Memoirs of a Geisha (Golden)

Author: Arthur Golden
Date: 1997
Genre: Historical Fiction
Country: USA

The novel, told in first person perspective, tells the story of Nitta Sayuri and the many trials she faces on the path to becoming and working as a geisha in Kyoto, Japan, before, during and after World War II.

Blindness (Saramago)

Author: José Saramago
Date: 1995
Genre: Post-apocalyptic
Country: Portugal

A driver waiting at the traffic lights goes blind. An ophthalmologist tries to diagnose his distinctive white blindness, but is affected before he can read the textbooks.

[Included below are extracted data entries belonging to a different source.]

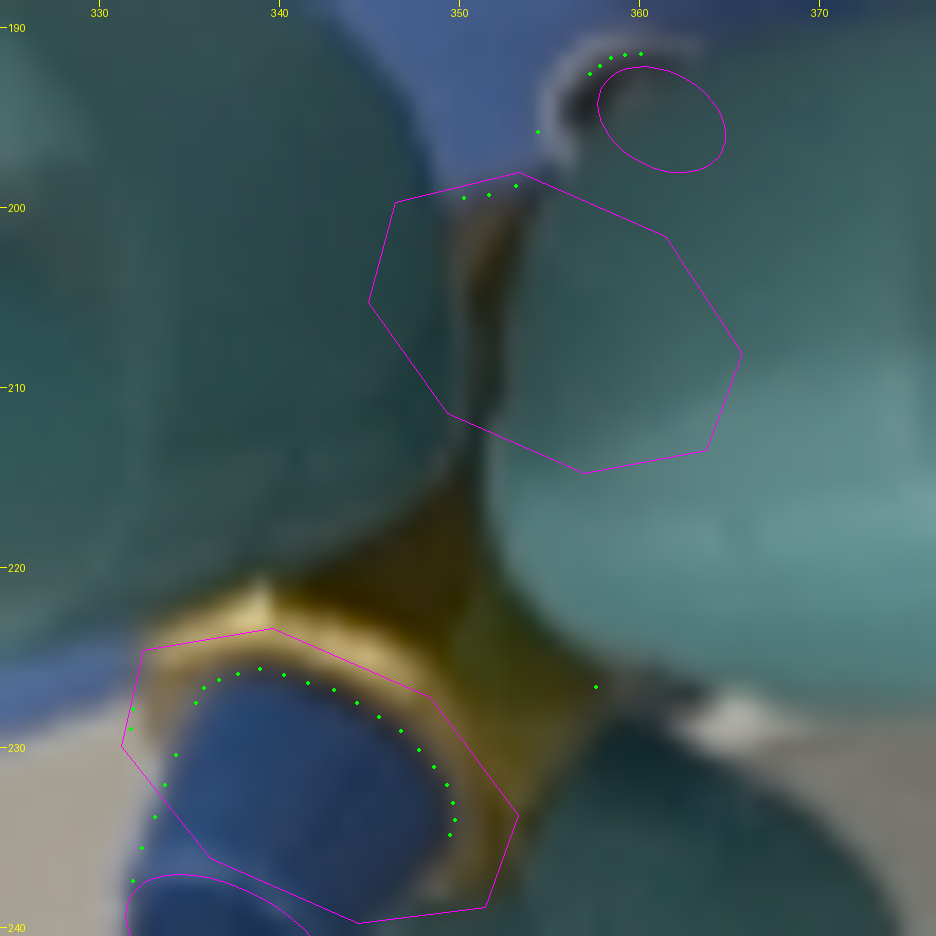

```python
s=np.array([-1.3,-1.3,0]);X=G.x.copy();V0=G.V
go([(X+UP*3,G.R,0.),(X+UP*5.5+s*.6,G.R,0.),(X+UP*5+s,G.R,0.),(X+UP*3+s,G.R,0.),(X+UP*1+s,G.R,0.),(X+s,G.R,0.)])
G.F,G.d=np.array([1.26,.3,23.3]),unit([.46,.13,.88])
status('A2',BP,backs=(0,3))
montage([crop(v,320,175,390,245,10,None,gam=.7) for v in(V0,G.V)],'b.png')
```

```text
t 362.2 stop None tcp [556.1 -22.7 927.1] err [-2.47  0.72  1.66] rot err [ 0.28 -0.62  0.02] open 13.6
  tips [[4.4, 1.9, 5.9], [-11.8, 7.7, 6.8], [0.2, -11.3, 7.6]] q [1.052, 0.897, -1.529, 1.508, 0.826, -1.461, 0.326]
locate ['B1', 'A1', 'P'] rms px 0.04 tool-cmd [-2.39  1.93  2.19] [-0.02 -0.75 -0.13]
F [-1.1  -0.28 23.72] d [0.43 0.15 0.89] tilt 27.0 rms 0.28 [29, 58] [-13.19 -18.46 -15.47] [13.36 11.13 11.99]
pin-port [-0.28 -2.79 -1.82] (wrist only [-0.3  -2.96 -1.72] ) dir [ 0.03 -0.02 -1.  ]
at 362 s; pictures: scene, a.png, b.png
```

It becomes a contagion, spreading throughout the city. Trying to stem the epidemic, the authorities herd the afflicted into a mental asylum where the wards are terrorised by blind thugs. And when fire destroys the asylum, the inmates burst forth and the last links with a supposedly civilised society are snapped.

 

Shipping News, The (Proulx)

Author: E. Annie Proulx
Date: 1993
Genre: 
Country: USA

The novel follows the story of a depressed and overweight man who moves with his two daughters to his ancestral home in Newfoundland, Canada, after his unfaithful wife dies in a car accident. There, he begins to rebuild his life, working as a reporter for the local newspaper, The Shipping News, and learning about the harsh realities of the fishing industry. As he delves into his family’s history, he begins to find a sense of belonging and a new love. The story explores themes of family, identity, and the power of place.

 

Wind-Up Bird Chronicle, The (Murakami)

Author: Haruki Murakami
Date: 1997
Genre: 
Country: Japan

A man’s search for his wife’s missing cat evolves into a surreal journey through Tokyo’s underbelly, where he encounters a bizarre collection of characters with strange stories and peculiar obsessions. As he delves deeper, he finds himself entangled in a web of dreamlike scenarios, historical digressions, and metaphysical investigations. His reality becomes increasingly intertwined with the dream world as he grapples with themes of fate, identity, and the dark side of the human psyche.

 

God of Small Things, The (Roy)

Author: Arundhati Roy
Date: 1997
Genre:
Country: India

This novel is a poignant tale of fraternal twins, a boy and a girl, who navigate through their childhood in Kerala, India, amidst a backdrop of political unrest and societal norms. The story, set in 1969, explores the complexities of their family’s history and the tragic events that shape their lives. Their mother’s transgression of caste and societal norms by having an affair with an untouchable leads to disastrous consequences, revealing the oppressive nature of the caste system and the destructive power of forbidden love. The novel also delves into themes of postcolonial identity, gender roles, and the lingering effects of trauma.